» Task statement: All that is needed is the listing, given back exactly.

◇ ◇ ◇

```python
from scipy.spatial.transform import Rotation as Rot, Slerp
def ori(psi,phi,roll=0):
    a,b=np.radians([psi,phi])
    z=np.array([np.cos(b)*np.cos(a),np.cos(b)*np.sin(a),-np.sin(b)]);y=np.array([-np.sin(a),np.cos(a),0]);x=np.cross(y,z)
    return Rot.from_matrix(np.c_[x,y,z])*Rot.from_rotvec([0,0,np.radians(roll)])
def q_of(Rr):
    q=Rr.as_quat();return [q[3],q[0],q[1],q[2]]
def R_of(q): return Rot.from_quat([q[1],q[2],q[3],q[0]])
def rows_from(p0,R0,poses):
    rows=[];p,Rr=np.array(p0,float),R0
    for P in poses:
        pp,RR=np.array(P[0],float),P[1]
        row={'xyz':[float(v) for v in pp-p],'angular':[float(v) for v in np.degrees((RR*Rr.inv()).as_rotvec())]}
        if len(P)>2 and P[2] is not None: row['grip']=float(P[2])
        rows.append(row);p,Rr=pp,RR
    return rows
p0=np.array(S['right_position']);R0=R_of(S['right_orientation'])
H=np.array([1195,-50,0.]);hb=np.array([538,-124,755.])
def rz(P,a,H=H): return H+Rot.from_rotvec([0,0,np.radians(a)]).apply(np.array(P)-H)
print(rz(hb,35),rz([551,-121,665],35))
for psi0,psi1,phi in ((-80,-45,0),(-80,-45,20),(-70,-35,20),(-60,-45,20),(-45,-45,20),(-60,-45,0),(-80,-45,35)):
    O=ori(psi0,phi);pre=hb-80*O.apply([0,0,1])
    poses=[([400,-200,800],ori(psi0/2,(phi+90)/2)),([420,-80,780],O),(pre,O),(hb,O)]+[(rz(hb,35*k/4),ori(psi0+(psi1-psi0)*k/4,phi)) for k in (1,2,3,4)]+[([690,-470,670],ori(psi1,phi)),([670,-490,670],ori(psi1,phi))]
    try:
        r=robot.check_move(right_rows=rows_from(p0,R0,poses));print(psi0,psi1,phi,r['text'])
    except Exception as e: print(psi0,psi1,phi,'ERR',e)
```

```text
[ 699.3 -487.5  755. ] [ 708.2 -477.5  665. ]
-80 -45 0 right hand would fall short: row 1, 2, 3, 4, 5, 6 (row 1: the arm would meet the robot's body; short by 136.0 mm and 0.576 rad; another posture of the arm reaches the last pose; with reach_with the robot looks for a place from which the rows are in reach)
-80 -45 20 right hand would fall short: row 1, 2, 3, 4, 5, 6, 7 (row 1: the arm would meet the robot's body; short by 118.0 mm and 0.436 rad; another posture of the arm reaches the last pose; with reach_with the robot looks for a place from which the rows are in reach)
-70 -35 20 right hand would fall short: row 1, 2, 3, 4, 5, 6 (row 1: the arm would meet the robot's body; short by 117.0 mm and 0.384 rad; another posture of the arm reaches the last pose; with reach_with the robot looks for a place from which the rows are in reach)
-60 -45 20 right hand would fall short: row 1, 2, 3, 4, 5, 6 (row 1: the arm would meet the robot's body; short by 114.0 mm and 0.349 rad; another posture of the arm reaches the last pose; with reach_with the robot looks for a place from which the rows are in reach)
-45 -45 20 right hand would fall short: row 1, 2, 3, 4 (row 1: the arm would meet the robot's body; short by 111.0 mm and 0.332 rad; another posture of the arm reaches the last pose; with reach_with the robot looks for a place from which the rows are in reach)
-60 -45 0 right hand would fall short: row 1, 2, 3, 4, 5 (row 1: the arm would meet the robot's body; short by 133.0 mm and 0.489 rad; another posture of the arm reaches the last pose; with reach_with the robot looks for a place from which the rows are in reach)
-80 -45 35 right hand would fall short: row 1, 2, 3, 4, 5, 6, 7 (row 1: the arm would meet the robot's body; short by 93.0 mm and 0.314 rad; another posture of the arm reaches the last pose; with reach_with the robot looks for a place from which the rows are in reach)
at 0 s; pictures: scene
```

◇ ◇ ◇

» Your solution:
```python
from scipy.spatial.transform import Rotation as Rot, Slerp
def ori(psi,phi,roll=0):
    a,b=np.radians([psi,phi])
    z=np.array([np.cos(b)*np.cos(a),np.cos(b)*np.sin(a),-np.sin(b)]);y=np.array([-np.sin(a),np.cos(a),0]);x=np.cross(y,z)
    return Rot.from_matrix(np.c_[x,y,z])*Rot.from_rotvec([0,0,np.radians(roll)])
def q_of(Rr):
    q=Rr.as_quat();return [q[3],q[0],q[1],q[2]]
def R_of(q): return Rot.from_quat([q[1],q[2],q[3],q[0]])
def rows_from(p0,R0,poses):
    rows=[];p,Rr=np.array(p0,float),R0
    for P in poses:
        pp,RR=np.array(P[0],float),P[1]
        row={'xyz':[float(v) for v in pp-p],'angular':[float(v) for v in np.degrees((RR*Rr.inv()).as_rotvec())]}
        if len(P)>2 and P[2] is not None: row['grip']=float(P[2])
        rows.append(row);p,Rr=pp,RR
    return rows
p0=np.array(S['right_position']);R0=R_of(S['right_orientation'])
H=np.array([1195,-50,0.]);hb=np.array([538,-124,755.])
def rz(P,a,H=H): return H+Rot.from_rotvec([0,0,np.radians(a)]).apply(np.array(P)-H)
print(rz(hb,35),rz([551,-121,665],35))
for psi0,psi1,phi in ((-80,-45,0),(-80,-45,20),(-70,-35,20),(-60,-45,20),(-45,-45,20),(-60,-45,0),(-80,-45,35)):
    O=ori(psi0,phi);pre=hb-80*O.apply([0,0,1])
    poses=[([400,-200,800],ori(psi0/2,(phi+90)/2)),([420,-80,780],O),(pre,O),(hb,O)]+[(rz(hb,35*k/4),ori(psi0+(psi1-psi0)*k/4,phi)) for k in (1,2,3,4)]+[([690,-470,670],ori(psi1,phi)),([670,-490,670],ori(psi1,phi))]
    try:
        r=robot.check_move(right_rows=rows_from(p0,R0,poses));print(psi0,psi1,phi,r['text'])
    except Exception as e: print(psi0,psi1,phi,'ERR',e)
```

```text
[ 699.3 -487.5  755. ] [ 708.2 -477.5  665. ]
-80 -45 0 right hand would fall short: row 1, 2, 3, 4, 5, 6 (row 1: the arm would meet the robot's body; short by 136.0 mm and 0.576 rad; another posture of the arm reaches the last pose; with reach_with the robot looks for a place from which the rows are in reach)
-80 -45 20 right hand would fall short: row 1, 2, 3, 4, 5, 6, 7 (row 1: the arm would meet the robot's body; short by 118.0 mm and 0.436 rad; another posture of the arm reaches the last pose; with reach_with the robot looks for a place from which the rows are in reach)
-70 -35 20 right hand would fall short: row 1, 2, 3, 4, 5, 6 (row 1: the arm would meet the robot's body; short by 117.0 mm and 0.384 rad; another posture of the arm reaches the last pose; with reach_with the robot looks for a place from which the rows are in reach)
-60 -45 20 right hand would fall short: row 1, 2, 3, 4, 5, 6 (row 1: the arm would meet the robot's body; short by 114.0 mm and 0.349 rad; another posture of the arm reaches the last pose; with reach_with the robot looks for a place from which the rows are in reach)
-45 -45 20 right hand would fall short: row 1, 2, 3, 4 (row 1: the arm would meet the robot's body; short by 111.0 mm and 0.332 rad; another posture of the arm reaches the last pose; with reach_with the robot looks for a place from which the rows are in reach)
-60 -45 0 right hand would fall short: row 1, 2, 3, 4, 5 (row 1: the arm would meet the robot's body; short by 133.0 mm and 0.489 rad; another posture of the arm reaches the last pose; with reach_with the robot looks for a place from which the rows are in reach)
-80 -45 35 right hand would fall short: row 1, 2, 3, 4, 5, 6, 7 (row 1: the arm would meet the robot's body; short by 93.0 mm and 0.314 rad; another posture of the arm reaches the last pose; with reach_with the robot looks for a place from which the rows are in reach)
at 0 s; pictures: scene
```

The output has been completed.